The National Park Service joined forces with the
National Endowment for the Arts to sponsor an open competition to design a
monument to the first women’s rights convention in America. The fragmentary remains of
the gathering place and the surrounding land would be the centerpiece of the
newly established Women’s Rights National Historical Park. An almost ruined
building, a lost manuscript: the site challenged designers to create a presence
from an absence, a monument to a vanished time that is also a place to gather
in the present.
The monument is a sanctuary, a place of meeting. The
simple quadrangle of open space creates a setting for the chapel, but is also a
gathering place in its own right. As if by a heaving of the earth, the ground
has been transformed into a sloped grass plinth, a natural amphitheater.
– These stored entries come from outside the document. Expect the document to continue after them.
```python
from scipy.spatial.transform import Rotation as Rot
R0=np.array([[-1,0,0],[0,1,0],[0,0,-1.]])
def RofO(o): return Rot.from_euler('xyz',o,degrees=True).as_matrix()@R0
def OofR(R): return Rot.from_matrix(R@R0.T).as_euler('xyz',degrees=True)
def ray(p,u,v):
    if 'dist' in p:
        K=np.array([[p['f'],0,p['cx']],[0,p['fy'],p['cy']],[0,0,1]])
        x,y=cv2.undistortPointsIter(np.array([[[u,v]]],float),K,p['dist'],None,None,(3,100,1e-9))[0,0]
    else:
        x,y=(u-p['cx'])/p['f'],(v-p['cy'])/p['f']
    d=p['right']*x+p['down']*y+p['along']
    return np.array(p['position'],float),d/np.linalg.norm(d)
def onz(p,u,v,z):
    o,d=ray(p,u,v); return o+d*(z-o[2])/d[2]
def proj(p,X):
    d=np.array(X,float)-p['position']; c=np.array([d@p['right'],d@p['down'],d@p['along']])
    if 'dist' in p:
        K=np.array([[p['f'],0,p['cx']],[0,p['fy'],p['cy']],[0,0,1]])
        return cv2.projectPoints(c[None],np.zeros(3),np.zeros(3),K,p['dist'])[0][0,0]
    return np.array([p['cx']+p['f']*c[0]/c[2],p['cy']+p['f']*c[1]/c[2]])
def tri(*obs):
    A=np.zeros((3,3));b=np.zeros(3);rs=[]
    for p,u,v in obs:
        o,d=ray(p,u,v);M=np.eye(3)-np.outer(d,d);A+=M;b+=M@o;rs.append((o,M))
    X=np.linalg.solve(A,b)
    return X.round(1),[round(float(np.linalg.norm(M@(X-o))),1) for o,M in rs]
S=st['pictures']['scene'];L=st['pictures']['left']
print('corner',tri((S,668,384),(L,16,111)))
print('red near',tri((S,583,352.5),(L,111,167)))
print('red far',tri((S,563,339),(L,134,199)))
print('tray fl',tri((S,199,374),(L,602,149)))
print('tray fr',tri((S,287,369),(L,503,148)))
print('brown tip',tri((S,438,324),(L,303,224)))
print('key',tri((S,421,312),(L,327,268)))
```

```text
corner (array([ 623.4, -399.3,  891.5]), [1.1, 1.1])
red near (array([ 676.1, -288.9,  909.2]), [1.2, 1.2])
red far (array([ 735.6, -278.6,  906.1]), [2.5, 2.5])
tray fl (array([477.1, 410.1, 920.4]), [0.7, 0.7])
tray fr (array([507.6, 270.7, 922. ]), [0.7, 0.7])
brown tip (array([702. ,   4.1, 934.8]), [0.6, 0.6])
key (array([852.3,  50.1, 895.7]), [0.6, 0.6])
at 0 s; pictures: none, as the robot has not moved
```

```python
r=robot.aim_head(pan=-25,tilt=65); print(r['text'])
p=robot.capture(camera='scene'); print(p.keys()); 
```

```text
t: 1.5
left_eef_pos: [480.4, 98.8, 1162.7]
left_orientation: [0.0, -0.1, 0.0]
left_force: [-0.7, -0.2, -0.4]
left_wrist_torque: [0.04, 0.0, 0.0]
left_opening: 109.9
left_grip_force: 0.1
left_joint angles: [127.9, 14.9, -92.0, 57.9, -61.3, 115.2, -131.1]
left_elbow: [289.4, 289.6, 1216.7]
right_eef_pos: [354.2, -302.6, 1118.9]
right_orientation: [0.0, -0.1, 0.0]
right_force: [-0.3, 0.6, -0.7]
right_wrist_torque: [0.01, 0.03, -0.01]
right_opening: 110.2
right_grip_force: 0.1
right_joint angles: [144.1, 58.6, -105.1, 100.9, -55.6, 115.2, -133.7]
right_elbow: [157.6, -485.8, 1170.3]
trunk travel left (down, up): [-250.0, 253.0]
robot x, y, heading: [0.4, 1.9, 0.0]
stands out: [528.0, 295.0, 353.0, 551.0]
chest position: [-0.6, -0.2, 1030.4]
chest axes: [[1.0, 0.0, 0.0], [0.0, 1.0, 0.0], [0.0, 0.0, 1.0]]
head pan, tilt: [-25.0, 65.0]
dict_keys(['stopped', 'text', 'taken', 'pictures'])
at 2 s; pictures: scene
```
Accentuated by the slope, the Chapel’s
foundation
its beginning, its support --
remains the datum to the site and, symbolically to the social movement that
began here.
From the Chapel, a place of
reflection, one contemplates the slope as a new place of meeting relative to
the old.The visitor is reoriented
towards the Declaration of Sentiments, which, on eleven bluestone panels at the
base of the slope, shimmers in letters of stainless steel under gently falling
water. Water has significance not only to Seneca Falls
and its industrial heritage, but also as a metaphor for that which is alive and
ever-changing.
The garden walls which protect and define the precinct are
faced in red sandstone.Where the major
ground plane has been sloped, the edges are made with finely-coursed
face-bedded bluestone expressive of sheared rock.These materials reflect the scale and
character of the town’s fabric.
With alterations subsequent to the 1848 Chapel structure
removed, what remains are fragments requiring support; reminders of the
fragility of the physical structure of a place. Using these and new walls in a
fragmentary way allows one to speak about the interdependency of parts, of
incompleteness, of creating an enclosed sanctuary without actual barriers.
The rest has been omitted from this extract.